La paix, la condition pour le développement de l'Afrique

paix, condition, developpement, afriqueWashington (AFP) - "Je ne connais pas de pays qui ont pu ou qui pourront se développer économiquement s'il n'y a pas la paix", tonne Christine Lagarde. La persistance des conflits est le principal frein à la croissance en Afrique subsaharienne, souligne l'ancienne dirigeante du FMI.

"La paix, c'est la première condition", insiste-t-elle dans un entretien exclusif à l'AFP, déplorant que l'on parle "très peu" de la situation de conflit que vivent ces pays, des camps de réfugiés "très très importants" aux frontières.

"Tout est lié. Les réfugiés ne quittent pas leur pays de gaieté de coeur", dit-elle. "Bien souvent, ils quittent un pays parce qu'il y a des violences, parce qu'il y a un risque de conflit, parce que la guerre les chasse de leur pays".

Sur une note plus optimiste, elle souligne que l'Afrique a connu "des changements phénoménaux" et "une amélioration significative" ces dernières décennies.

Le Fonds monétaire international, qui a renforcé sa présence sur le continent africain pour apporter ses compétences techniques, a contribué "au changement des mentalités" en sensibilisant les pays à l'importance des politiques macro-économiques.

En outre, le rôle de la femme africaine dans l'économie --que Christine Lagarde a constamment mise en avant -- et l'impact de la technologie sur les jeunes sont autant d'éléments ayant contribué à la croissance.

Mme Lagarde, qui vient de quitter le poste de directrice générale du FMI qu'elle a occupé pendant huit ans, rappelle avoir elle-même été au chevet des pays. "J'ai visité tant de pays africains", se remémore-t-elle. A chaque déplacement --un à deux par an-- elle s'est rendue dans trois ou quatre pays différents pour prendre le pouls économique, encourager les décideurs à prendre les mesures nécessaires et à lutter contre la corruption.

- Pauvreté persistante -

Le développement économique en Afrique subsaharienne est aujourd'hui "supérieur à la croissance mondiale", constate-t-elle, soulignant qu'il y a des pays, à l'instar de la Côte d'Ivoire, du Rwanda ou du Sénégal où le développement est encore beaucoup plus rapide.

Le FMI y a joué un "rôle de portefeuille", déployant d'importants financements.

Pour autant, la pauvreté continue d'augmenter en Afrique sub-saharienne, qui comptait déjà il y a quatre ans plus de la moitié de la population mondiale extrêmement pauvre. Et cette région du monde est particulièrement fragilisée par les changements climatiques et la pression démographique.

Les projections montrent que d'ici 2030, près de 9 personnes sur 10 vivant dans l'extrême pauvreté seront originaires de cette région du monde, alors que la population du continent va s'accroître dans le même temps de 1,3 milliard, soit plus de la moitié de la croissance de la population mondiale.

Pour 2019, le FMI table sur une croissance de 3,4% du PIB pour cette partie du monde, contre 3% en 2018 et contre 3,2% pour l'économie mondiale.

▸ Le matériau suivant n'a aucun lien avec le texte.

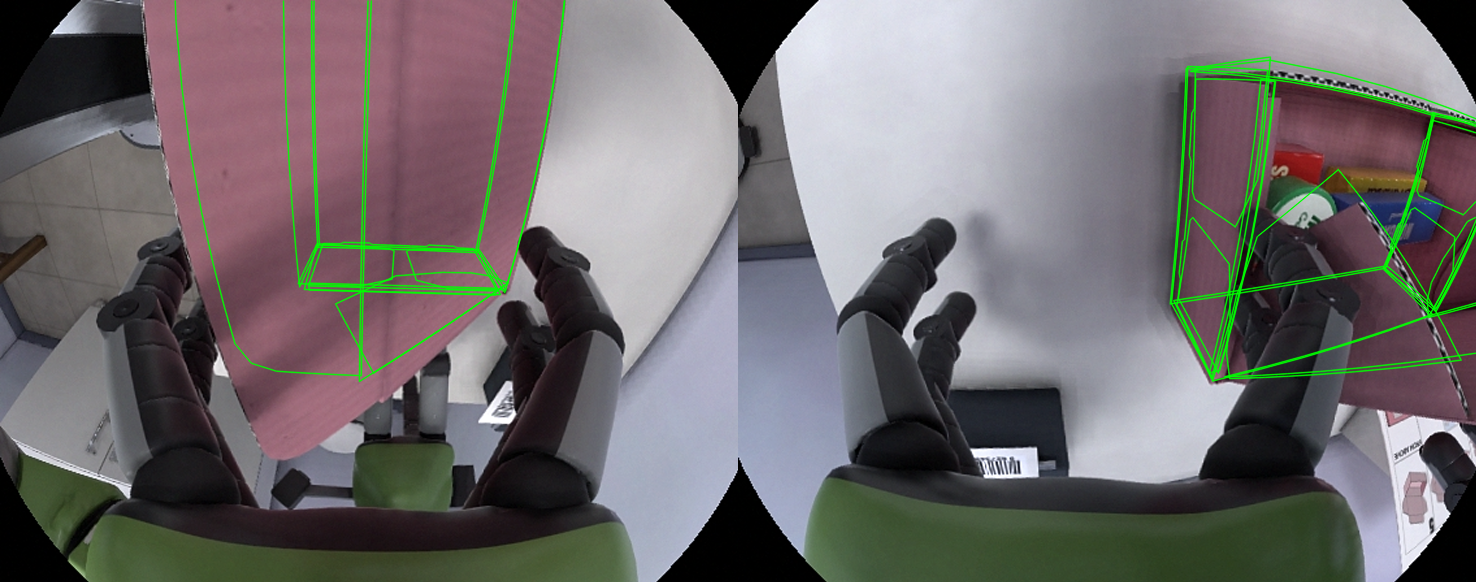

Mais l'expansion enregistrée en moyenne ces dernières années reste insuffisante pour créer les 20 millions d'emplois qui seraient nécessaires chaque année pour absorber les nouveaux arrivants sur le marché du travail.

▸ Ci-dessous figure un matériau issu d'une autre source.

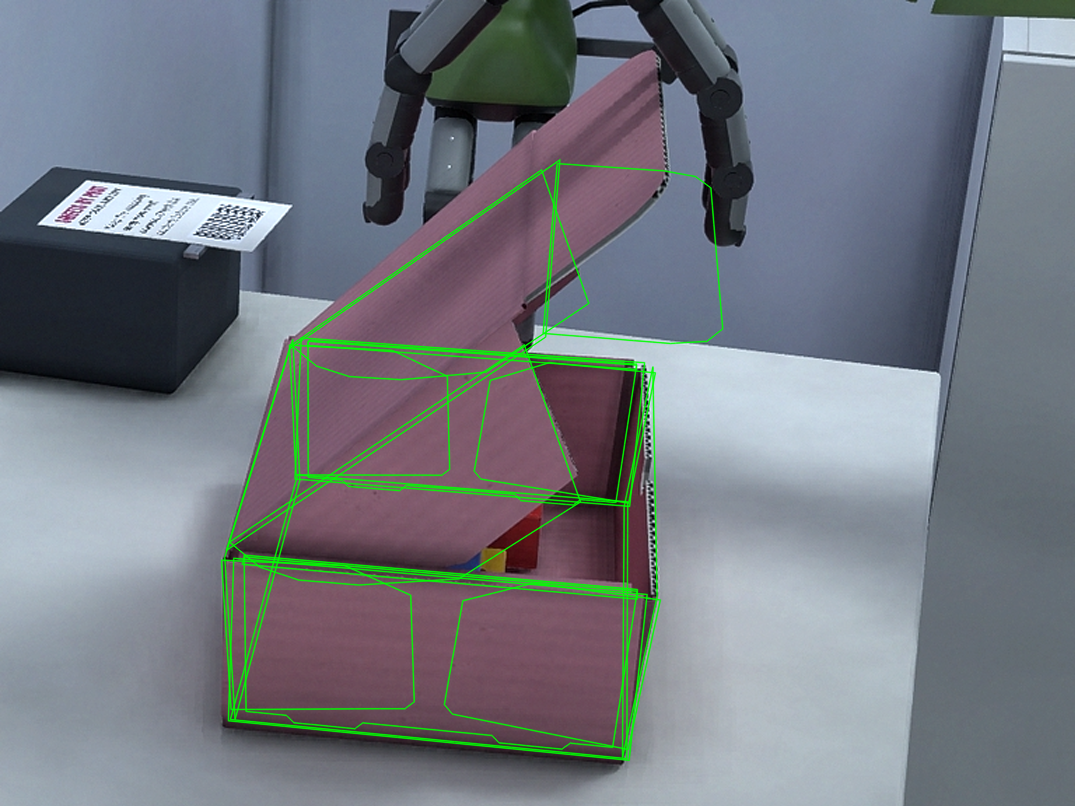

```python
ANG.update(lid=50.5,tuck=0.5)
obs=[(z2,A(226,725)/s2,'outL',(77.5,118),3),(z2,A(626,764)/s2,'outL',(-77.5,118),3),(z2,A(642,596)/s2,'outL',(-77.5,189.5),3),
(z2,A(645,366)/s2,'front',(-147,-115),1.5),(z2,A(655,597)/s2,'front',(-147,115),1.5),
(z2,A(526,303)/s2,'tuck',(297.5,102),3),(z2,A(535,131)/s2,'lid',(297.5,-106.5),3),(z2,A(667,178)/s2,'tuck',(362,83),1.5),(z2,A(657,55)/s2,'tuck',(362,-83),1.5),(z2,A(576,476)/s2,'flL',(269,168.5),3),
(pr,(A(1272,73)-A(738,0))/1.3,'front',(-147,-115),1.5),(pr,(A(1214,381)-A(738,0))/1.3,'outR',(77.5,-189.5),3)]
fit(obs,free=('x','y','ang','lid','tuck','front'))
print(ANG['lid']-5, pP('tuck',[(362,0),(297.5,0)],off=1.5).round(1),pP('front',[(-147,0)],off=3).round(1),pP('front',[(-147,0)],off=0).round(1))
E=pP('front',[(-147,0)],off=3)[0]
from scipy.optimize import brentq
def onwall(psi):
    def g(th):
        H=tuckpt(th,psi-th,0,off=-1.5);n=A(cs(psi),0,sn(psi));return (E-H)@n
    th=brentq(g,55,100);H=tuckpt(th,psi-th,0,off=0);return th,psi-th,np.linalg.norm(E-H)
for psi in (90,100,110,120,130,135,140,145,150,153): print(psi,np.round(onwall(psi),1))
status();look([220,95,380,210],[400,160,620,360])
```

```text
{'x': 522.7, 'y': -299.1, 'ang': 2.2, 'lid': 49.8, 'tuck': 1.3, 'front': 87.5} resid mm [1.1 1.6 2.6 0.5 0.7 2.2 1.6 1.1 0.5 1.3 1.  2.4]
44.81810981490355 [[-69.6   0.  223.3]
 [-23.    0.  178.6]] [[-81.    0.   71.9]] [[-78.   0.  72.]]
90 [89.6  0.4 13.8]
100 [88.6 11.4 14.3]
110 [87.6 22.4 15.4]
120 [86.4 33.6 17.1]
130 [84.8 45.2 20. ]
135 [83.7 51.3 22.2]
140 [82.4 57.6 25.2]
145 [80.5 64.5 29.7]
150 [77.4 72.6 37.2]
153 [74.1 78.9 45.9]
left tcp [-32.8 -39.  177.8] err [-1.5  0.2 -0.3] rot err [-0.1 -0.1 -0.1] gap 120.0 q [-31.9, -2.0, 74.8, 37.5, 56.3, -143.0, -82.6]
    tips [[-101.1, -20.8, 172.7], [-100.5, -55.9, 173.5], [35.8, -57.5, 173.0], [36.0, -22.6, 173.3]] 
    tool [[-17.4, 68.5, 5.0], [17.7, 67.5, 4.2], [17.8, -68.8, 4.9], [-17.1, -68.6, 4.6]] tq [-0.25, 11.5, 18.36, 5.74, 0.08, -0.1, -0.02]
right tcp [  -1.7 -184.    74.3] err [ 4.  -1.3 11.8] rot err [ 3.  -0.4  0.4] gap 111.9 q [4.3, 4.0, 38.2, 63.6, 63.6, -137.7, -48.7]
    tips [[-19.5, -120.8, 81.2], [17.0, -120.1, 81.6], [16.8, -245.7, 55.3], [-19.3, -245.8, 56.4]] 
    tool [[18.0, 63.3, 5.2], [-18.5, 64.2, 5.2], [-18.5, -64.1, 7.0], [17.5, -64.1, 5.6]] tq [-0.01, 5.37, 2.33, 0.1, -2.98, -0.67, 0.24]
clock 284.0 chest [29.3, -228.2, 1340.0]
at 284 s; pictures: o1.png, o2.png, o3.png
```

Face à ces difficultés, le FMI, sous la houlette de Christine Lagarde, a encouragé sans relâche les pays africains à former une zone de libre-échange pour stimuler les échanges commerciaux.

Début juillet, les pays membres de l'Union africaine ont ainsi lancé symboliquement à Niamey la "phase opérationnelle" de la Zone de libre-échange continentale africaine (Zlec). Pour ses promoteurs, celle-ci doit constituer un pas vers la paix et la prospérité en Afrique et devenir "le plus grand espace commercial au monde".

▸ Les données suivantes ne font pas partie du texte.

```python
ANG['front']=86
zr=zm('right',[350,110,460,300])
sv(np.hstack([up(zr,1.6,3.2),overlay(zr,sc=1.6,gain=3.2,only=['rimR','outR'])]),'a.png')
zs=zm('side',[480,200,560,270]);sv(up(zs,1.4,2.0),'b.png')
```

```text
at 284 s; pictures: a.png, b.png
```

L'ambition est de rendre ce marché actif à partir du 1er juillet 2020 à condition que les 54 pays se mettent d'accord sur le calendrier et l'ampleur des réductions des droits de douane ainsi que sur la circulation de biens importés de l'étranger.

Au côté de cette zone de libre-échange, l'autre défi reste la mobilisation de fonds pour investir massivement dans les infrastructures, tout aussi cruciales pour le développement.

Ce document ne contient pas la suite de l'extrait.